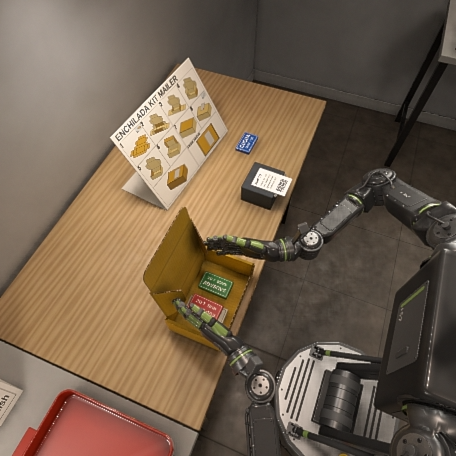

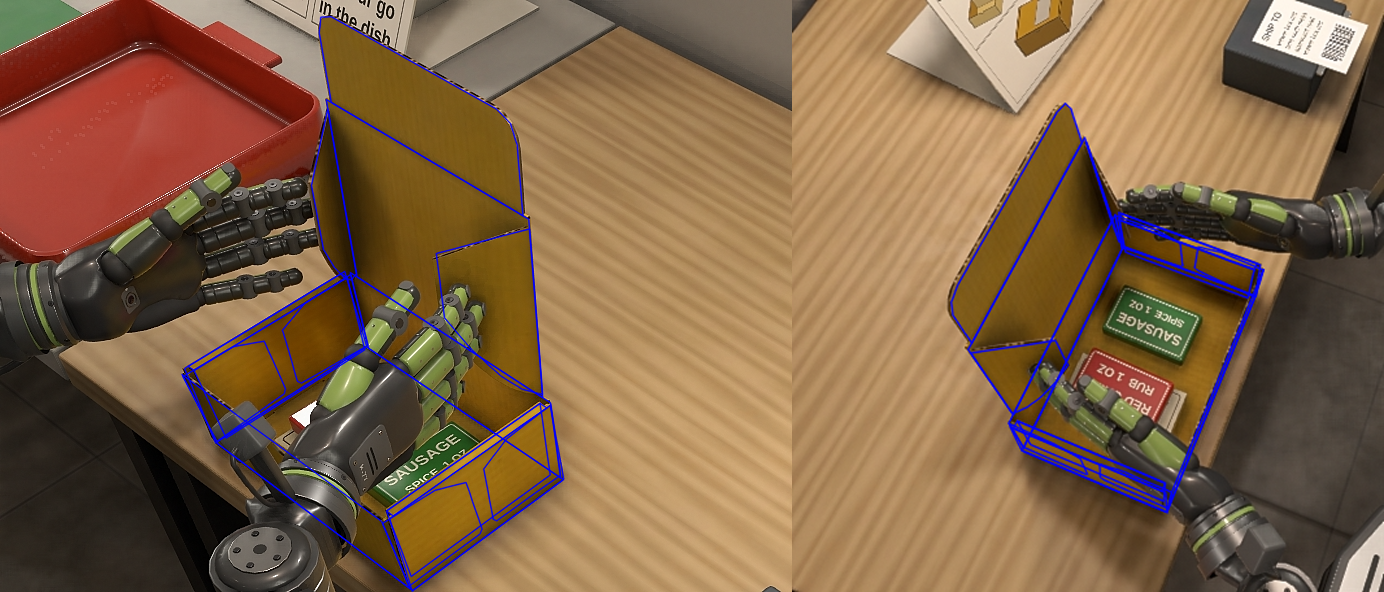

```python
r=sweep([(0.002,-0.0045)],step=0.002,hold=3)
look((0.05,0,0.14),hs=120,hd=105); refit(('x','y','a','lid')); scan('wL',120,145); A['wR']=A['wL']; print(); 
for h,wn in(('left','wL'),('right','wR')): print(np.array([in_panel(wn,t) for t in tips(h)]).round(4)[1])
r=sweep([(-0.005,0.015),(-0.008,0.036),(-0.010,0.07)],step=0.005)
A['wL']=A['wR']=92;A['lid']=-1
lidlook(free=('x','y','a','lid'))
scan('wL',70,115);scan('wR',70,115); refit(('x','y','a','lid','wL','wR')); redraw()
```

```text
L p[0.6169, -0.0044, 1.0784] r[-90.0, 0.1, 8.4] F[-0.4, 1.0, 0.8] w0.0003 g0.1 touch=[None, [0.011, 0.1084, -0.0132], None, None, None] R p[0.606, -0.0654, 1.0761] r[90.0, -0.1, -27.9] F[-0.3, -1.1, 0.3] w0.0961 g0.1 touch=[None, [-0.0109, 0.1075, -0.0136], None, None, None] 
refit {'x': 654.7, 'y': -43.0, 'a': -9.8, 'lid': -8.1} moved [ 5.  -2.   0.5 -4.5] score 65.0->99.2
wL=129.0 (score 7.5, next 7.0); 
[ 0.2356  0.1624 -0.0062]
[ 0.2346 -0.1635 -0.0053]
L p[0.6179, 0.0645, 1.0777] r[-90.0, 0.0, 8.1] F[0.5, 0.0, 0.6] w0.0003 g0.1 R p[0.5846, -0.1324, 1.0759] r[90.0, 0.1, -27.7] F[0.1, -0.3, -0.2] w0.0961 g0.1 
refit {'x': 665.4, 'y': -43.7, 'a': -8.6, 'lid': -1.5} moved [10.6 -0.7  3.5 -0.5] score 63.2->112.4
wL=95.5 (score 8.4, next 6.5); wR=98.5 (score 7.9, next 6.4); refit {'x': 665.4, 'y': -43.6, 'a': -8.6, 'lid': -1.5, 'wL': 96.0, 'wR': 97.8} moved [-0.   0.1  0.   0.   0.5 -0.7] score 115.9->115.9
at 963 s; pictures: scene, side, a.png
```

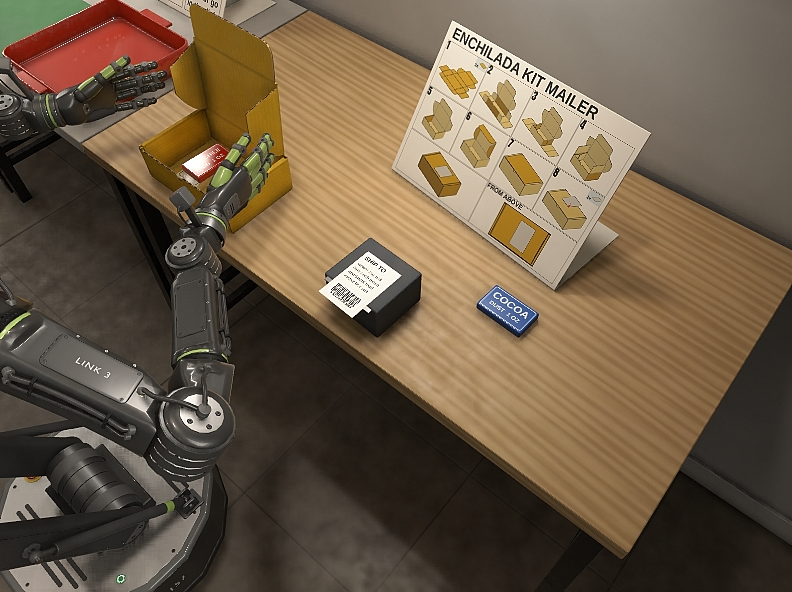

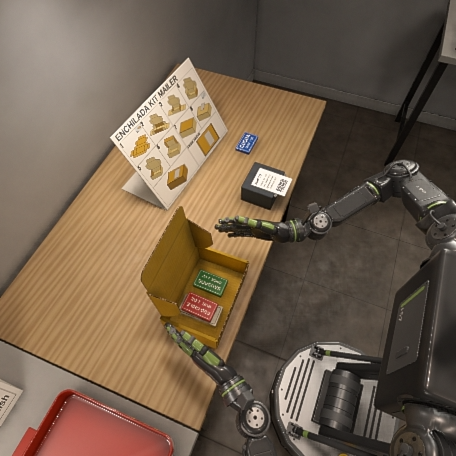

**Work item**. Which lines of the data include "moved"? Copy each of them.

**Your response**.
refit {'x': 654.7, 'y': -43.0, 'a': -9.8, 'lid': -8.1} moved [ 5.  -2.   0.5 -4.5] score 65.0->99.2
refit {'x': 665.4, 'y': -43.7, 'a': -8.6, 'lid': -1.5} moved [10.6 -0.7  3.5 -0.5] score 63.2->112.4
wL=95.5 (score 8.4, next 6.5); wR=98.5 (score 7.9, next 6.4); refit {'x': 665.4, 'y': -43.6, 'a': -8.6, 'lid': -1.5, 'wL': 96.0, 'wR': 97.8} moved [-0.   0.1  0.   0.   0.5 -0.7] score 115.9->115.9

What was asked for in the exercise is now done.